Mr. Bierut said that Comic Sans has long been “the default punch line in the design community.” Because it’s meant to simulate the handwriting process, it can come off as inauthentic, he explained, like a packaged cookie when you expected homemade. It is “willfully idiosyncratic,” with its crooked lines and unevenly distributed weight.

“It reads like a Mickey Mouse cartoonish voice,” said Mr. Bierut. “It has this weird sense of dislocation.”

But the Comic Sans hatred was never universal. Ty, the maker of Beanie Babies, used it. So did Electronic Arts Games, creator of The Sims. Scientists at CERN used the font in a landmark presentation about the Higgs boson particle, and Dan Gilbert, the owner of the Cleveland Cavaliers, used it to thank LeBron James for his service.

It is also recommended by the British Dyslexia Association. In a post on its website, the American Institute of Graphic Arts said Comic Sans helps readers with disabilities because of its “character disambiguation” and “variation in letter heights.”

In May, Mr.

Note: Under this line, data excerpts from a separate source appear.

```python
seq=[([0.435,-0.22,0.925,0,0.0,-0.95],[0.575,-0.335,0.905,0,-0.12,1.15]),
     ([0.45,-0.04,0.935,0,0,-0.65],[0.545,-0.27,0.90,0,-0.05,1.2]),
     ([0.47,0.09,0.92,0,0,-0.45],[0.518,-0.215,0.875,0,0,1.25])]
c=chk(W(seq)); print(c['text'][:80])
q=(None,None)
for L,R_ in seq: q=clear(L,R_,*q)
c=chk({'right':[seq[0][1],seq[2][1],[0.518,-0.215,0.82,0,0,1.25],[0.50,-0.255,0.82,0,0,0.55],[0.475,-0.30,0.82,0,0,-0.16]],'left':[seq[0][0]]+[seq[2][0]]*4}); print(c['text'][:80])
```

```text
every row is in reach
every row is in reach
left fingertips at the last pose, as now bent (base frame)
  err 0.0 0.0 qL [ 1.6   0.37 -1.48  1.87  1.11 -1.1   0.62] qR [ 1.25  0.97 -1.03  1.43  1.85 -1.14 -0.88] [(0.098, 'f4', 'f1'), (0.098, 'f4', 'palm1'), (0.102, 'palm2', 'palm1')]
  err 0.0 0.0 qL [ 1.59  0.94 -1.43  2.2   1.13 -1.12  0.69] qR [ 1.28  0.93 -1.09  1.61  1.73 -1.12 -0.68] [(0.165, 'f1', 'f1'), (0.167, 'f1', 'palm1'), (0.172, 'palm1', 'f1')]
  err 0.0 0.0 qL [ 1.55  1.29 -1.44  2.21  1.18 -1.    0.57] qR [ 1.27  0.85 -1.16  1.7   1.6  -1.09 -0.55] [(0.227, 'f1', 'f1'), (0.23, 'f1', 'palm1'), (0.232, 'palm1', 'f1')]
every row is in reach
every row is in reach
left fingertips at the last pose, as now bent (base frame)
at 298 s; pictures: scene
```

Combs decided that the “Ban Comic Sans” project had “gotten out of hand” and changed his Facebook group’s name to “Use Comic Sans.” “It’s gotten to be so bad that it’s almost cool again,” he said. (His wife disagrees.)

Mr. Connare said he’s used the font he created once in the last two decades, to write a letter of complaint about his broadband. The company gave him a £10 refund. “It certainly gets you attention,” he said.